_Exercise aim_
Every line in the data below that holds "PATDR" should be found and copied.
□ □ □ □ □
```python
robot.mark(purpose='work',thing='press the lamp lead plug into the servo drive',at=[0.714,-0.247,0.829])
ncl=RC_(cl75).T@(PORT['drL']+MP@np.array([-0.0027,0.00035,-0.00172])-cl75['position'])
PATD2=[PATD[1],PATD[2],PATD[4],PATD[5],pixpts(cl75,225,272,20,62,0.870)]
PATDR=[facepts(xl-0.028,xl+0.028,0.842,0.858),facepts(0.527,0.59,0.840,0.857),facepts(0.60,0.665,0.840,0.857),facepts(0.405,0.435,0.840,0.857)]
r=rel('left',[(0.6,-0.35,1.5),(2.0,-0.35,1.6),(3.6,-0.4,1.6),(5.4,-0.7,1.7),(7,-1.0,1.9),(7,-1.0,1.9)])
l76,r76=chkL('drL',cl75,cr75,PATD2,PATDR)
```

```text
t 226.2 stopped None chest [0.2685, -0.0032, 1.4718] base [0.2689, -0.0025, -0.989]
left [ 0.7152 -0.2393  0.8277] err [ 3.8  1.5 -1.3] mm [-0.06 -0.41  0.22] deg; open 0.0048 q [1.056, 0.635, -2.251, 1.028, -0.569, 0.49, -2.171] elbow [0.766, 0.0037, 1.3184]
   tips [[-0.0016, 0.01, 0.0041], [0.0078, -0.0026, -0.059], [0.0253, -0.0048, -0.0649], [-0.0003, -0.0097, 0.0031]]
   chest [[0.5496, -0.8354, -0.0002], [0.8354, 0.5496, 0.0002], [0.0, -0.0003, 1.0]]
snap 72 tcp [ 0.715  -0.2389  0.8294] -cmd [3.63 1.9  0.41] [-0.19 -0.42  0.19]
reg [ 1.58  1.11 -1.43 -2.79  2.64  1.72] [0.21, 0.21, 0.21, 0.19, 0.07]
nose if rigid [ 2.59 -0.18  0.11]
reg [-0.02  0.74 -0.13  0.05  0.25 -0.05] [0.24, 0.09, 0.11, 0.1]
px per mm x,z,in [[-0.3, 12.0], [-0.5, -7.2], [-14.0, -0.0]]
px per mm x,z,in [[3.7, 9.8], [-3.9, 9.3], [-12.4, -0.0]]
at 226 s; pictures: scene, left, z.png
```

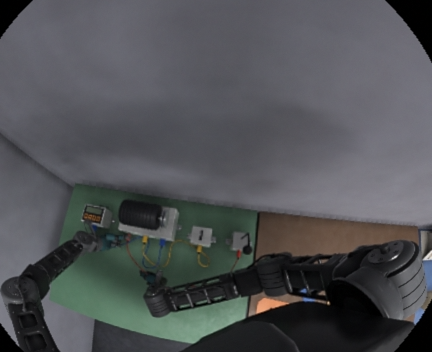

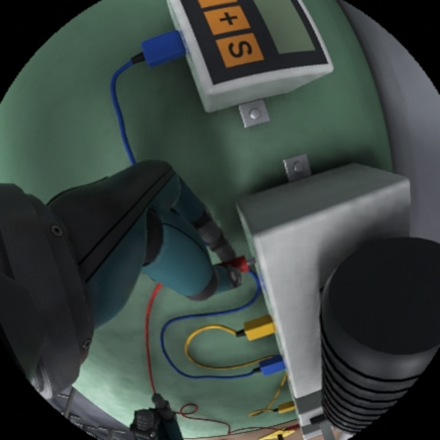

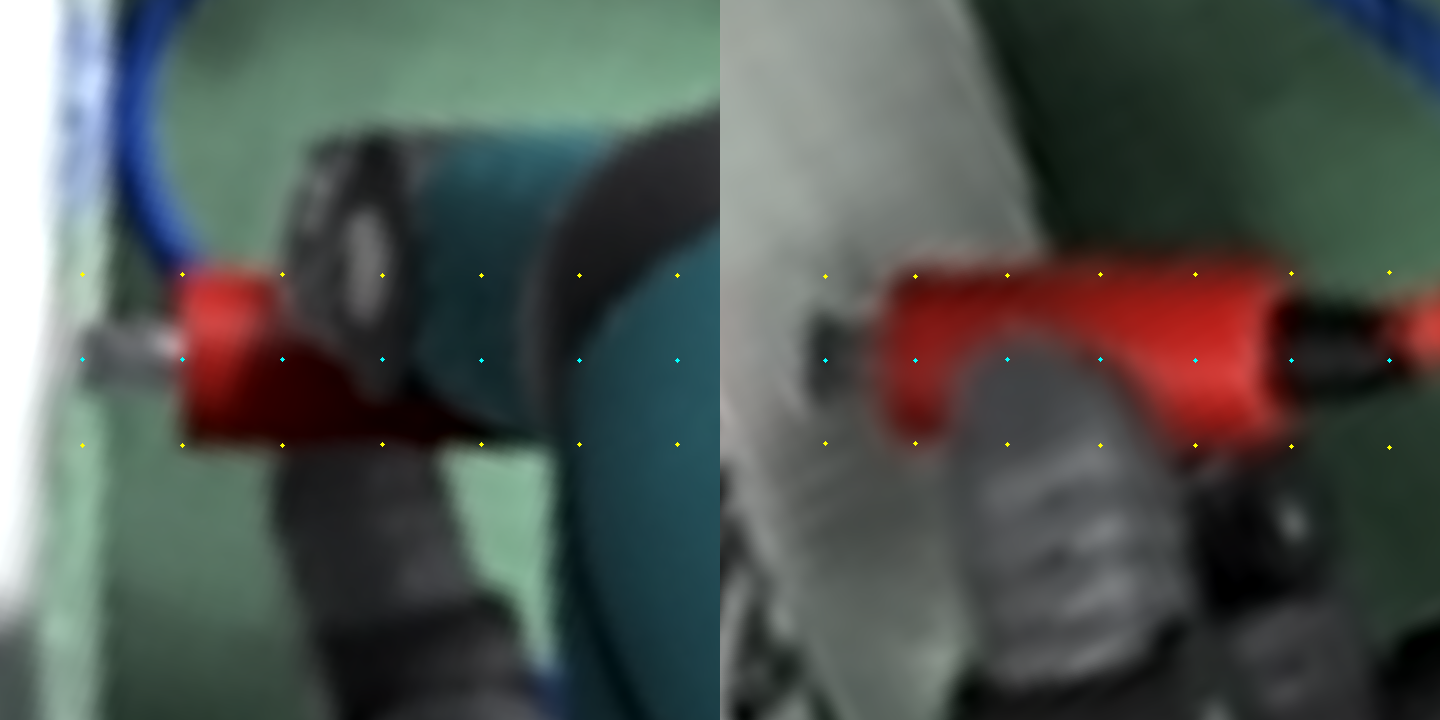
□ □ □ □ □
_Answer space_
PATDR=[facepts(xl-0.028,xl+0.028,0.842,0.858),facepts(0.527,0.59,0.840,0.857),facepts(0.60,0.665,0.840,0.857),facepts(0.405,0.435,0.840,0.857)]
l76,r76=chkL('drL',cl75,cr75,PATD2,PATDR)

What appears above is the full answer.